In just the last few months in the State of Florida:
• DeSoto County approved an AI data center near Arcadia.
• Okeechobee County scrapped one after three thousand residents signed a petition.
• Project Tango in Palm Beach County drew over eight thousand opposition signatures and forced a unanimous Wellington Village Council resolution.
• Nassau County is advancing a twelve-month moratorium.
• Fort Meade approved a 4.4 million square foot facility and got publicly questioned by the state Secretary of Commerce. And the Governor just signed a statewide bill regulating these projects.
This issue has come at us faster than any infrastructure debate I can remember.
Why Data Centers Became Controversial
So what are the key questions we should address:
1. Why did this become so controversial, so fast?
2. Have we actually seen this kind of fight before?
3. What does the actual data tell us about what residents are thinking?
On the first question, there are really four forces converging at the same time.
One: scale. These are not the data centers of 2015. A single hyperscale AI campus can occupy thousands of acres, draw hundreds of megawatts, and consume more water in a day than a small town uses in a month. The footprint has outgrown the regulatory frameworks we wrote for it.
Two: speed. Tech developers move on quarterly timelines. Local government moves on comp-plan timelines. When a developer wants a site rezoned in ninety days and your community plan was last updated in the 1990s, friction is inevitable.
Three: secrecy. NDAs, code names, shell LLCs. Residents read about "Project Tango" or "Project Jarvis" in the newspaper before their elected officials can even confirm who the end user is. In a high-trust environment that might be tolerable. We are not in a high-trust environment.
Four: AI itself. Data centers are no longer perceived as neutral utility infrastructure. They are the physical backbone of artificial intelligence, and AI is now a contested cultural and political issue. When residents oppose a data center, they are often expressing something larger about technology, about jobs, about the pace of change.
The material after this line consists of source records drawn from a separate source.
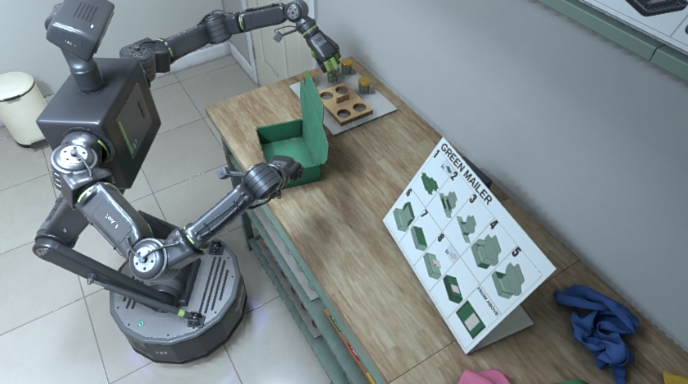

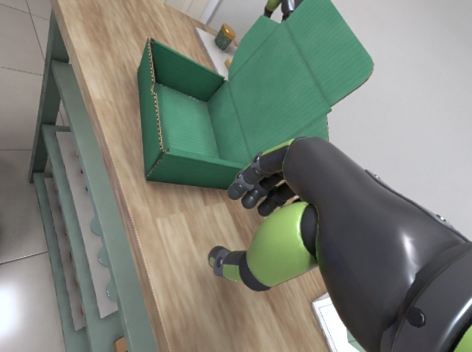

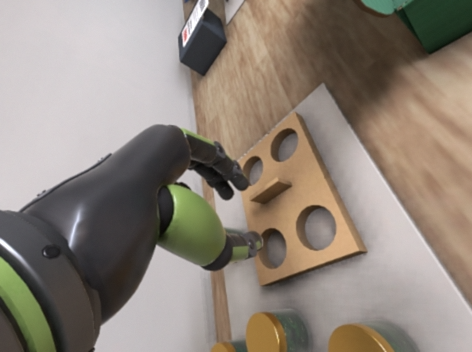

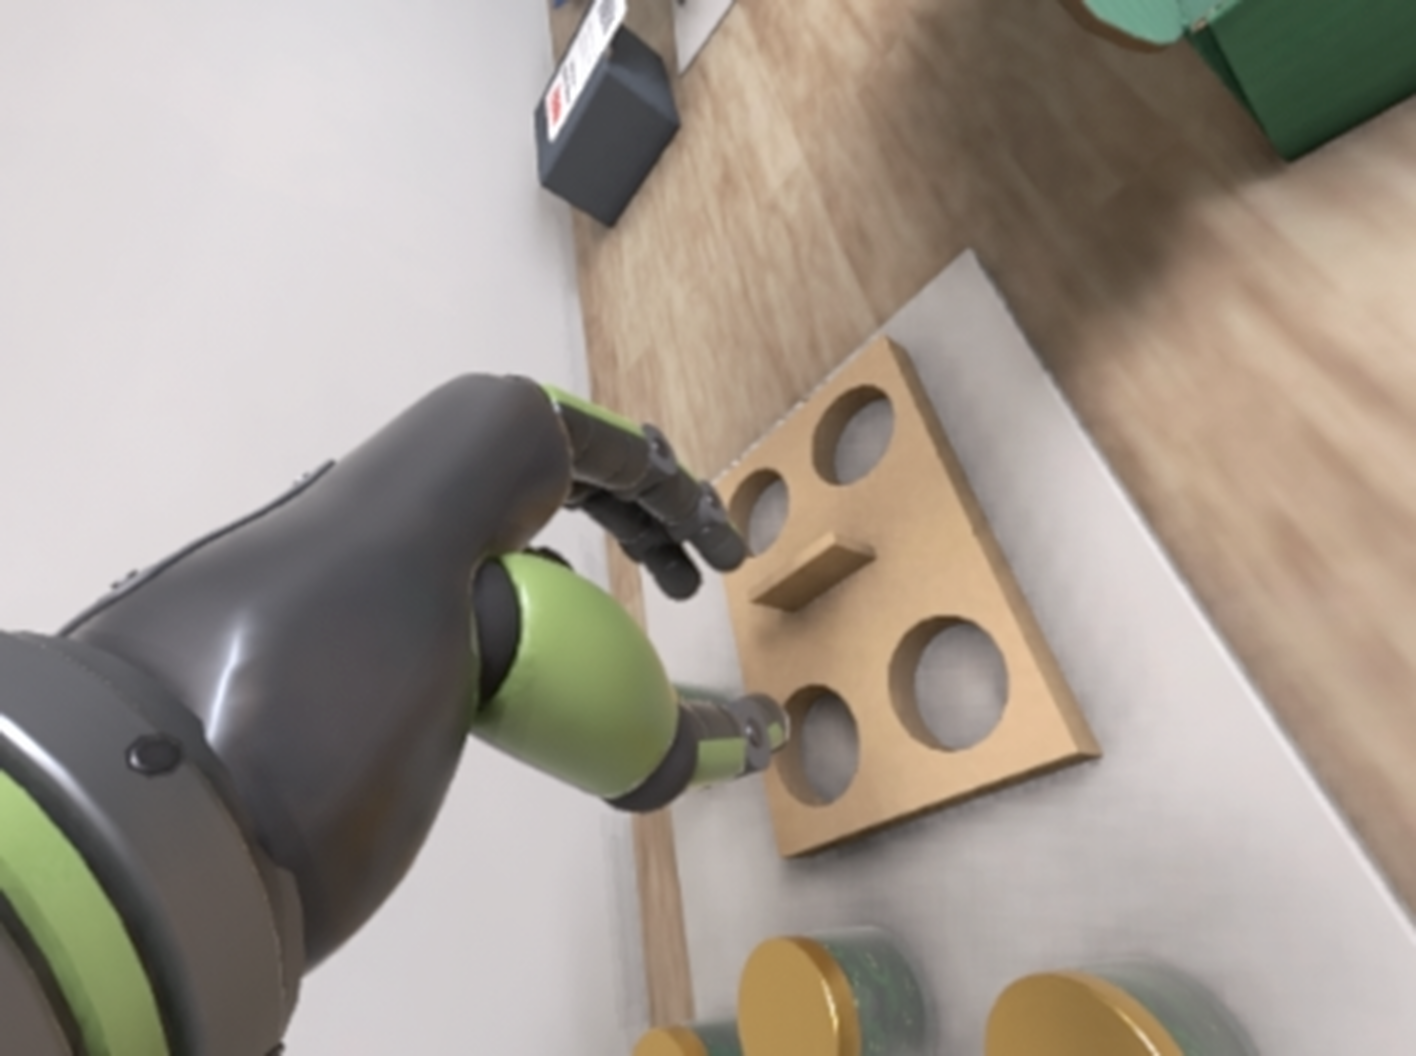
Put those four forces together, and you have what we are seeing nationally: ballot measures, recall efforts, council meetings running until midnight, and state legislatures stepping in because they don't trust local governments to get it right.
We've Been Here Before: The Automobile
Now if all of that feels unprecedented — like local government has never faced a technology this disruptive, this fast — I want to push back on that for a second. Because we have been here before. And the parallel is closer than you might think.
Roll the clock back to about 1900 when the automobile arrives. Reaction in American cities looks remarkably like what we are seeing today.
Streets at the turn of the twentieth century were not for cars. They were public space, shared by pedestrians, cyclists, streetcars, vendor carts, and children playing. When the first horseless carriages started tearing through neighborhoods, residents responded the way residents always respond when something disruptive arrives faster than the rules governing it. They threw stones. They shot at cars. They strung wires between trees to stop them. Rural communities dug ditches across roads. Newspapers called drivers "killers" and "remorseless murderers." In 1921, in Pittsburgh alone, 286 children were killed by automobiles. Cities held memorial marches and rang church bells for traffic deaths.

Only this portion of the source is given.